Groundwater recharge estimates in agriculturally managed site in Northeast Germany: combining Cosmic ray neutron sensing and soil hydrological modelling

Brandenburg is among the driest regions in Germany, and heavily relies on groundwater resources for both agricultural and drinking water supply. Already suffering from declining groundwater tables, climate change is expected to exacerbate the situation. For a sustainable management of groundwater resources, the rate of groundwater recharge (GWR) is a key variable. Yet, its quantification remains a challenge, as it cannot be measured directly at the field scale One way to estimate GWR is using vadose zone models to simulate the local water balance and the vertical percolation of water towards the groundwater. Observations of soil moisture (SM) in the root zone can provide a means to calibrate such models so that they can adequately represent the local water balance. However, conventional point-scale SM observations notoriously suffer from a lack of horizontal and vertical representativeness, compromising the validity of the calibration. In this study, we explore the potential of cosmic-ray neutron sensors (CRNS) to address this issue. CRNS allow for non-invasive SM monitoring of the shallow root zone at the hectare-scale.

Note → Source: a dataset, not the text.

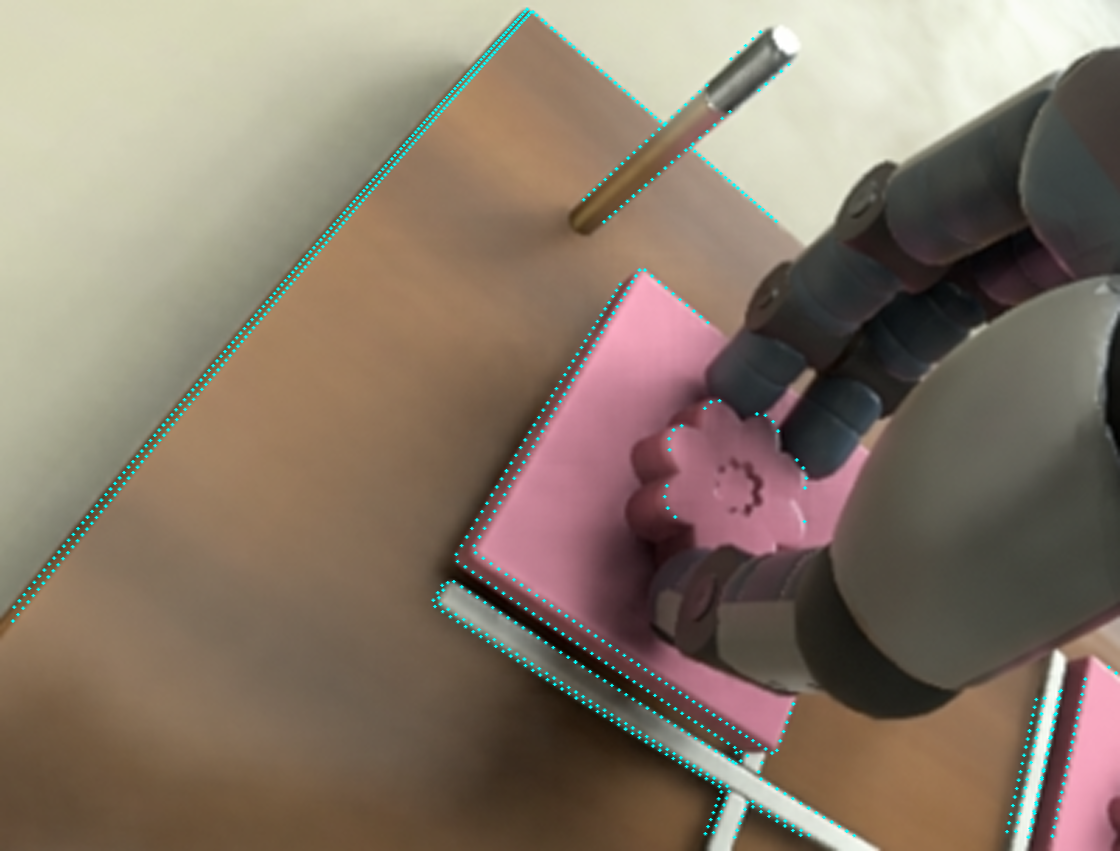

We use daily CRNS-based soil moisture estimates to calibrate the vadose zone model HYDRUS-1D, and hence to derive daily estimates of the downward water fluxes below the root-zone, as an approximation of GWR. For this purpose, we explore a unique dataset that was obtained in a research site near Potsdam, Brandenburg, over a period of more than three years. The site features a diversity of agricultural plots, and sits on a gentle hillslope over a glacial till aquifer, with the groundwater table at depths between 1 to 10 m. In an area of around 10 ha, we operated eight CRNS sensors and 27 SM profile probes, complemented by measurements of soil texture and soil hydraulic properties, among others. In various simulation experiments, we evaluate the added value of using CRNS-based soil moisture estimates for model calibration, as a replacement or as a supplement of conventional profile probes. Based on a calibrated model, we also assess long-term (centennial) changes of GWR.